Kesempatan ini, calonteolog.com berefleksi dari Efesus 4:26
dan Mazmur 37:8. Apa yang dikatakan dan dilakukan oleh orang lain, terkadang
sering membangkit amarah dalam diri calonteolog.com. Bahkan tidak jarang
calonteolog.com menjadi marah besar pada kasus-kasus ketidakadilan. Tapi,
calonteolog.com diberikan satu pengkauan sebagai manusia, bahwa saudara dan
calonteolog.com juga harus berhati-hati untuk tidak bereaksi terlalu cepat dan
berlebihan, sampai kehilangan kendali.
Untuk itu, bagi calonteolog.com, seseorang perlu melihat
segala tindakan orang lain kepada kita dengan nilai yang lebih positif dan
berhenti untuk berbicara tentang segala perbuatan baik yang kita lakukan pada
orang lain. Terkadang kedua hal ini yang sering kali kita lupakan,
sehingga membuat diri kita lekas untuk marah.
Karena calonteolog.com
pikir harusnya emosi berkembang untuk satu tujuan spesifik: membuat kita hidup
dan membuatnya sedikit lebih baik. Karena itu, emosi menjadi mekanisme umpan
balik yang memberitahukan kepada kita untuk melihat sesuatu yang datang kepada
kita itu sepertinya benar atau salah untuk kita lakukan.
Seperti halnya rasa sakit akibat menyentuh kompor yang panas,
mengajarkan kepada kita untuk tidak menyentuhnya lagi, kesedihan karena kesepian
mengajarkan kepada saudara untuk tidak melakukan hal-hal yang membuat saudara
merasa sangat kesepian lagi. Emosi hanyalah sinya biologis yang dirancang oleh
Tuhan untuk ke perubahan yang seharusnya bermanfaat. Karena itu marah yang
merupakan bagian dari emosi menjadi tanda bagi kita yang hidup dan juga harusnya
memiliki manfaat bagi pengembangan diri kita.

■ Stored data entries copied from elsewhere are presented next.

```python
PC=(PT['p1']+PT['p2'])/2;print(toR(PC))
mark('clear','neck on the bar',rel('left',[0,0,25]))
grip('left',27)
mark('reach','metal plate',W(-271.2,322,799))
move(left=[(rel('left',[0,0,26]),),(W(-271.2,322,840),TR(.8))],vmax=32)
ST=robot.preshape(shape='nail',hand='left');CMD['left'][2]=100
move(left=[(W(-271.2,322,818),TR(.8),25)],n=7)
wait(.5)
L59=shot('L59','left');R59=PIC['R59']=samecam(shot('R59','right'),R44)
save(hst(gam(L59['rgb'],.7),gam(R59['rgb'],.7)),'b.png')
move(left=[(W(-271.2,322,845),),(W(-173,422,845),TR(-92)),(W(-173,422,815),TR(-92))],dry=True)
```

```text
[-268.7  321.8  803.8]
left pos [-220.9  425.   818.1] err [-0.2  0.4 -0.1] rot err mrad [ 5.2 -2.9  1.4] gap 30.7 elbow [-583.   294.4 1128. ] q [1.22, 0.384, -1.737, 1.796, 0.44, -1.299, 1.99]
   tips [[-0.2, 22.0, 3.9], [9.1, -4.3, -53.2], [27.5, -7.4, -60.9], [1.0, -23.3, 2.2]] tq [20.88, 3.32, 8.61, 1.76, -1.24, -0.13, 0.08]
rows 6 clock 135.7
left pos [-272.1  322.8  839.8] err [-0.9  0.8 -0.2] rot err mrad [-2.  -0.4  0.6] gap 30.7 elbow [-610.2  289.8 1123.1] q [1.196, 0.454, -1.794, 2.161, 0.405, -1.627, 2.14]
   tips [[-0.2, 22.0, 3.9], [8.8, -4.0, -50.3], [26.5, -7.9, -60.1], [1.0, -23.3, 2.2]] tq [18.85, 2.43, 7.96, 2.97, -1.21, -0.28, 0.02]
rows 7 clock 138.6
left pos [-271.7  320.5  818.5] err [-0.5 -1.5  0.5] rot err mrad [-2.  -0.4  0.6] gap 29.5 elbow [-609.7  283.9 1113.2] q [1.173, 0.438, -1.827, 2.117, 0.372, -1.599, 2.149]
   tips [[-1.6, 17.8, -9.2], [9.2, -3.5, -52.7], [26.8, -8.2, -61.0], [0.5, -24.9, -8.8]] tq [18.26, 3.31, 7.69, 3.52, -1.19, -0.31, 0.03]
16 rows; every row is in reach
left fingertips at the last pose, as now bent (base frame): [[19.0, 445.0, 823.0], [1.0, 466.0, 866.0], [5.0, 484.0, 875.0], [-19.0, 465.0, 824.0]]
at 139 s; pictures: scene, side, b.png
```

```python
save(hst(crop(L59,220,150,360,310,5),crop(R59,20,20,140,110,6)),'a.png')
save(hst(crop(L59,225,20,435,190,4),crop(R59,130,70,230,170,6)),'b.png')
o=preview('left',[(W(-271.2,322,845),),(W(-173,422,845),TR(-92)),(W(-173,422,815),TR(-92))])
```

Untuk itu, sekalipun sesuatu terasa enak, tidak berarti itu
baik. Hanya karena sesuatu terasa sangat menggelisahkan dan tidak menguntungkan
kita, bukan berarti itu buruk. Emosi harusnya menjadi penanda untuk kita, anjuran
yang disampaikan bukanlah sebuah perintah. Sehingga dengan pemahaman yang
demikian kita mempercayai secara langsung emosi kita sendiri, baik itu marah
ataupun perasaan yang lainnya. Malah bagi calonteolgo.com kita perlu untuk
selalu mempertanyakan perasaan kita masing-masing. Sehingga kita dapat lebih
matang dalam melakukan reaksi atas emosi yang timbul dalam diri kita, kepada
orang lain.
Tentu, hal ini dengan jelas mengatakan kepada para pembaca. Bukan
marahnya yang salah. Tapi respon apa yang terjadi dan kita lakukan setelahnya
menentukan, yang akhirnya menentukan marah itu baik atau sebenarnya haram untuk
kita lakukan.
Dengan pengertian yang demikian, diharapkan saudara dapat lebih
menguasai emosi ataupun perasaan yang ada dalam diri saudara. Tanpa harus
mendiamkan ketidakadilan ataupun kesalahan yang dilakukan oleh orang lain pada saudara.
Seperti halnya Yesus yang dalam manusiawinya tetap memiliki perasaan marah dan
tidak membiarkan ketidakadilan terjadi bagi sekitarnya.